Life is finite, and we need to accept that fact. Doing more (as most time-management advice is advocating) is not the answer, and only calls for more to do.

Instead we need to embrace finitude. It requires to make actual decisions about what’s important to you, be aware of distractions and the mildly important, and limit your WIP. This is not calling for extreme productivity, but for realizing that you can’t have a crazy career, a very fulfilling family life, involvement in activism, become a virtuose musician and an accomplished athlete. We need to pick. Keeping options open is counterproductive, settling and comitting is what allows to start moving.

We need to slow down, to embrace that this is all there is. To be really present in activities we engage with and embrace the boredom. To realize that we’re not in control, and accept that things are happening. To expect less of others and be more patient. To persist a little more and see where the bus we’re in is leading us. Leave behind the expectations of others, and find what matters to you.

In the end nothing matters, we’re insignificant in the grand scheme of things, and the universe is indifferent to us. Making a dent in the universe is pointless, you’re dead all the same. Aspiring to grandiosity is a recipe for disappointment. Target a modestly meaningful life, have a positive impact on the people you can reach, and around you. Do the things because they matter, and let go of the result because you can’t control it.

Finitude can sound very pessimistic, but it’s in fact liberating. You are not expected to achieve the impossible. What you see is is all there is, nothing compares to your fantasies, so once you find a good option, commit to it and settle.

Notes

Choosing to choose

Limit embracing life: Life is finite and time is finite. We’re doing much to avoid being confronted to that finitude.

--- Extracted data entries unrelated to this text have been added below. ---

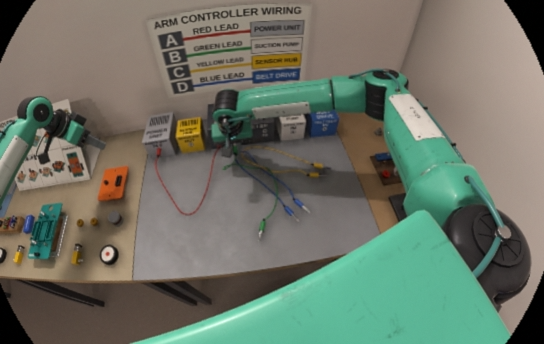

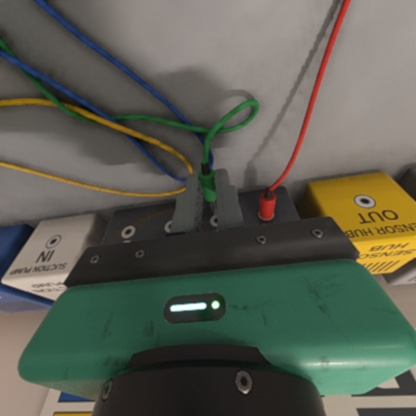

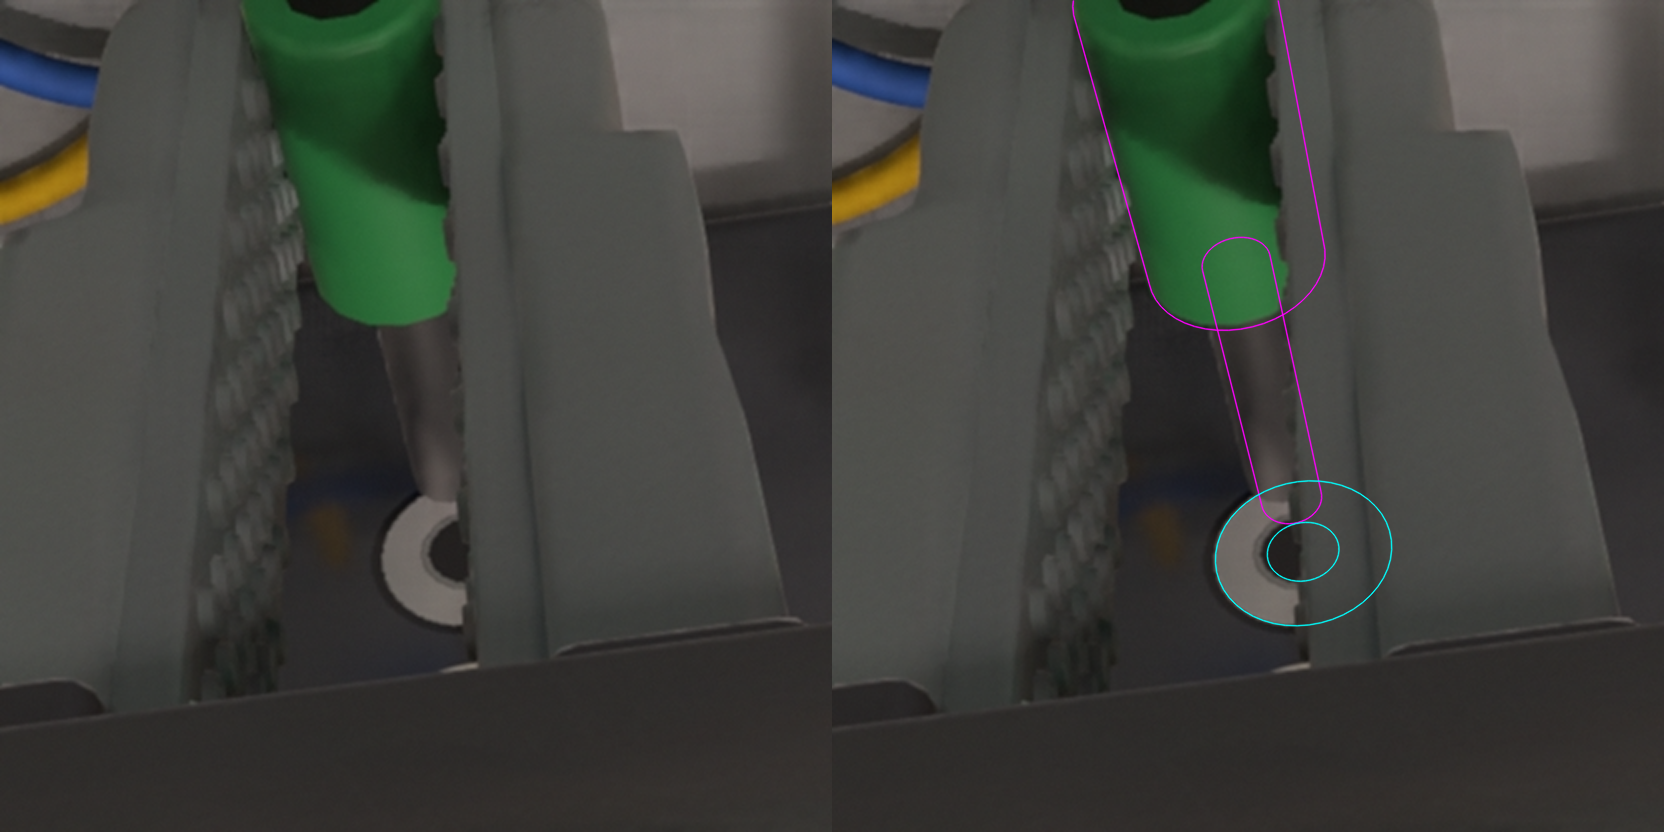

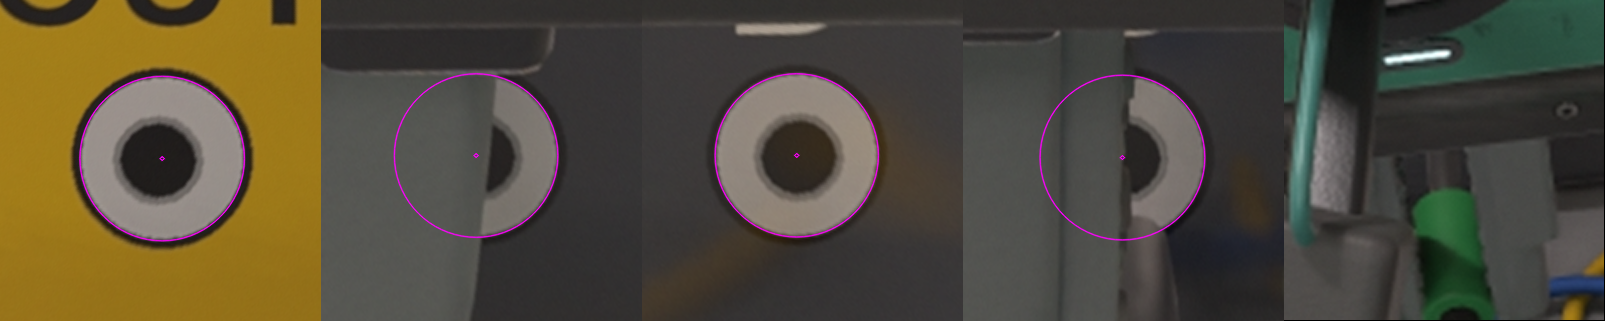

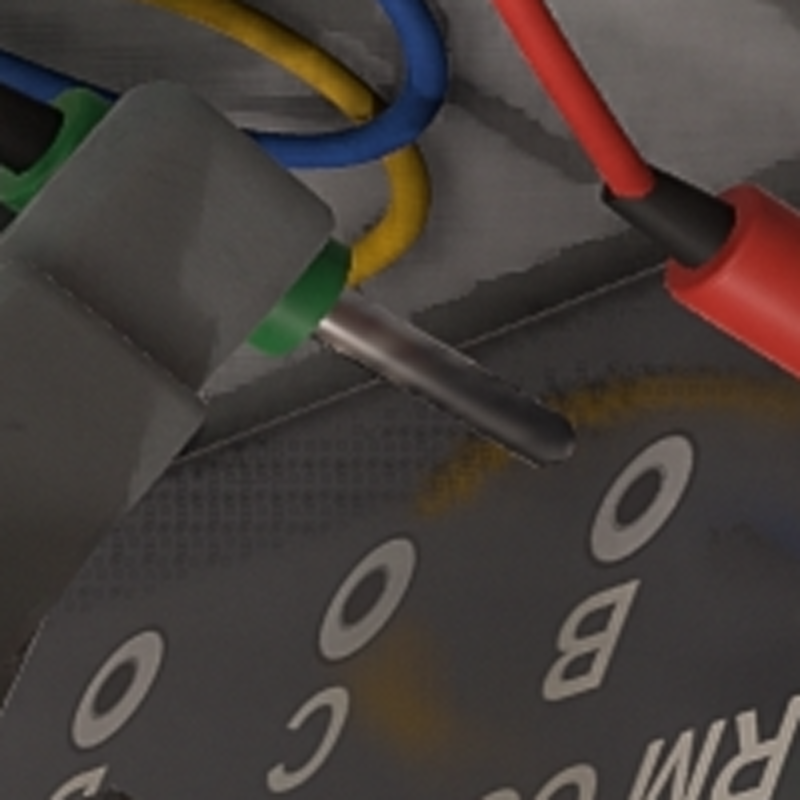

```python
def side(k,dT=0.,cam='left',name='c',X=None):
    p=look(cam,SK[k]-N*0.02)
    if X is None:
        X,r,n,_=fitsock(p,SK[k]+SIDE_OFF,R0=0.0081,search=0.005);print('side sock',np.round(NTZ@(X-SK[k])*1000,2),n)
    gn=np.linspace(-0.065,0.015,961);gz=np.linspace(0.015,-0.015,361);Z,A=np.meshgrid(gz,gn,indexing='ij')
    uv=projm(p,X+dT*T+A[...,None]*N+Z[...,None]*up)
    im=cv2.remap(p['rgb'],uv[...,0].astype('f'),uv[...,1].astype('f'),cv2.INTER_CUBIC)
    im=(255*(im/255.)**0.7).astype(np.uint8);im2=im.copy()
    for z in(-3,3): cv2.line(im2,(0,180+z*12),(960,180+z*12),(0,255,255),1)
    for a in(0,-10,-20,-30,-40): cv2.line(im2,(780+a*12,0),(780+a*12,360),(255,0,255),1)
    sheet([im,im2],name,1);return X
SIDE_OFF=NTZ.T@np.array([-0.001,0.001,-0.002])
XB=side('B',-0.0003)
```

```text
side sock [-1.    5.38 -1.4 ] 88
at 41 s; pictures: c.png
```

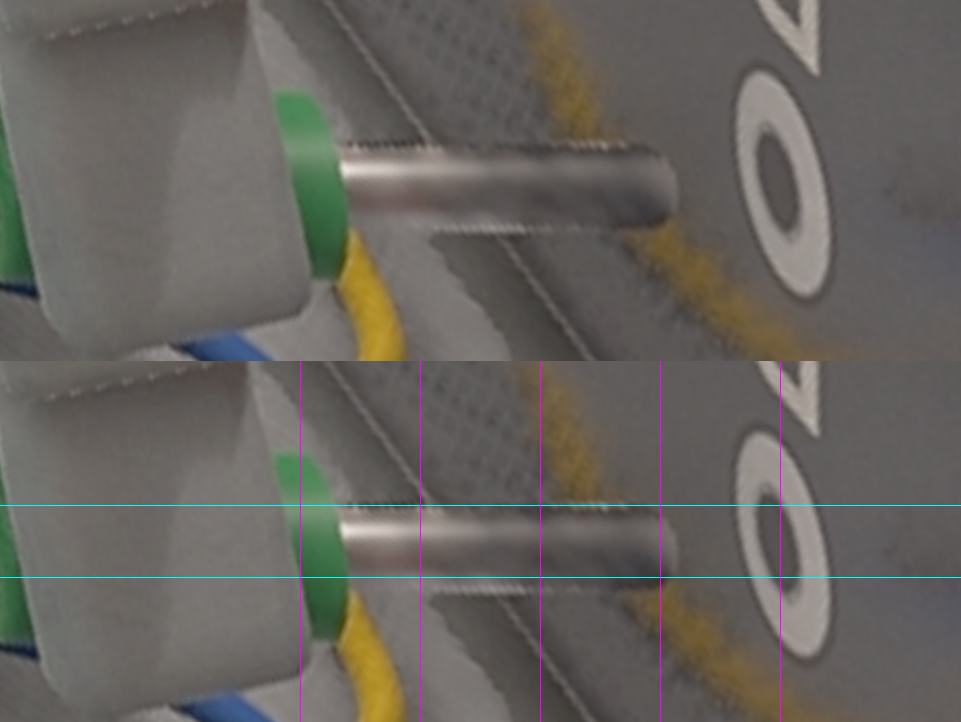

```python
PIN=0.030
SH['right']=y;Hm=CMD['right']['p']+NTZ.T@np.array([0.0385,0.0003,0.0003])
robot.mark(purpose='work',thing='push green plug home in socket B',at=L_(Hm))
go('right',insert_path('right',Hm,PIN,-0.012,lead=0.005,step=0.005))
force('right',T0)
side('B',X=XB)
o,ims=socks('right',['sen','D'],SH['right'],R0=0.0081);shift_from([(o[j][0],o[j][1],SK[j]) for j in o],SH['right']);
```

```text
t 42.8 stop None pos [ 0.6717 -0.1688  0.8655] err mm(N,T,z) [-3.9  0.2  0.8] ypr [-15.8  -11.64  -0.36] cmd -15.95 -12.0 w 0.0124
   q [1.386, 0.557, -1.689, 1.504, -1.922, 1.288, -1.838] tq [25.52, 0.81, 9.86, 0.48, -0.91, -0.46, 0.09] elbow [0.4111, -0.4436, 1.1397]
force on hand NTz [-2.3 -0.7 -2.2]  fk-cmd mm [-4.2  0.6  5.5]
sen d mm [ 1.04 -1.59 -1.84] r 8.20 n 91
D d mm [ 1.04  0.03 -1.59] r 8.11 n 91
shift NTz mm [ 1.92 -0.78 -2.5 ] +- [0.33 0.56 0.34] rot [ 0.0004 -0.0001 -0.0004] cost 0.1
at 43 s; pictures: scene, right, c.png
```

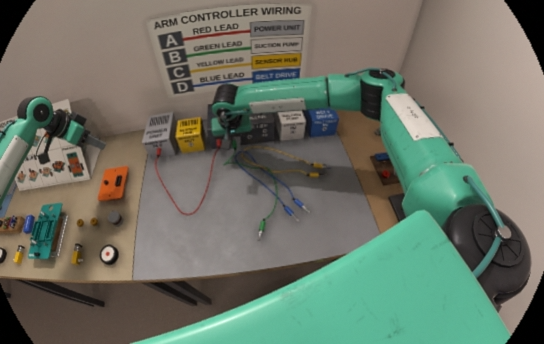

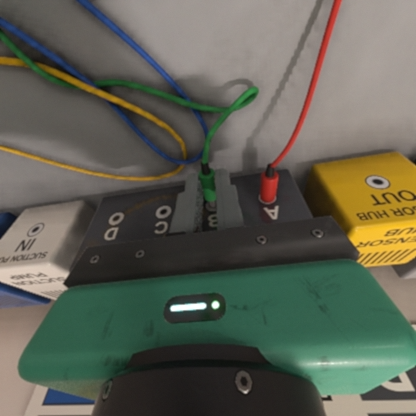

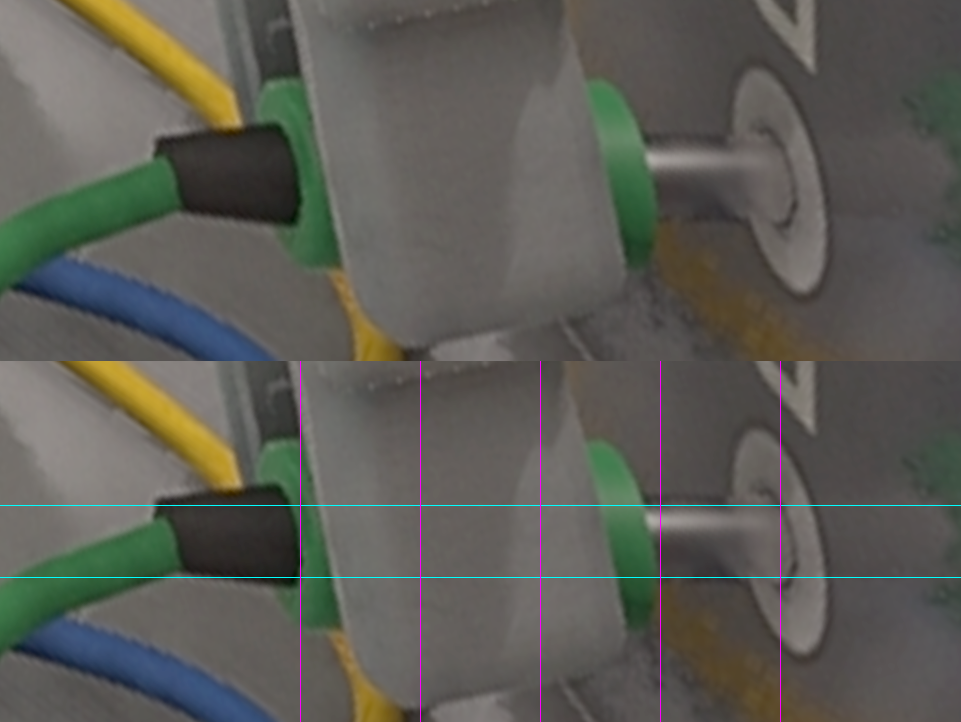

The fact that we’re alive is, by itself, defying all odds. We tend to think about what is due to us, whereas we should already be amazed that we’re already alive. And there’s always someone who would be happy to be in our place.

In the end life ends, humanity is incredibly insignificant in the grand scheme of things. Running after some grandiose plan, trying to “make a dent in the universe” is pointless, since it doesn’t matter. All that matters is that you life a fulfilling life and be a net positive to your surrounding.

Efficiency trap: Controlling time is a very new concept when it comes to humanity, only dates from the industrial era. Since time became the organizational center of our lives, we became obsessed with “managing it”.

The general principle in operation is one you might call the “efficiency trap.” Rendering yourself more efficient—either by implementing various productivity techniques or by driving yourself harder—won’t generally result in the feeling of having “enough time,” because, all else being equal, the demands will increase to offset any benefits. Far from getting things done, you’ll be creating new things to do.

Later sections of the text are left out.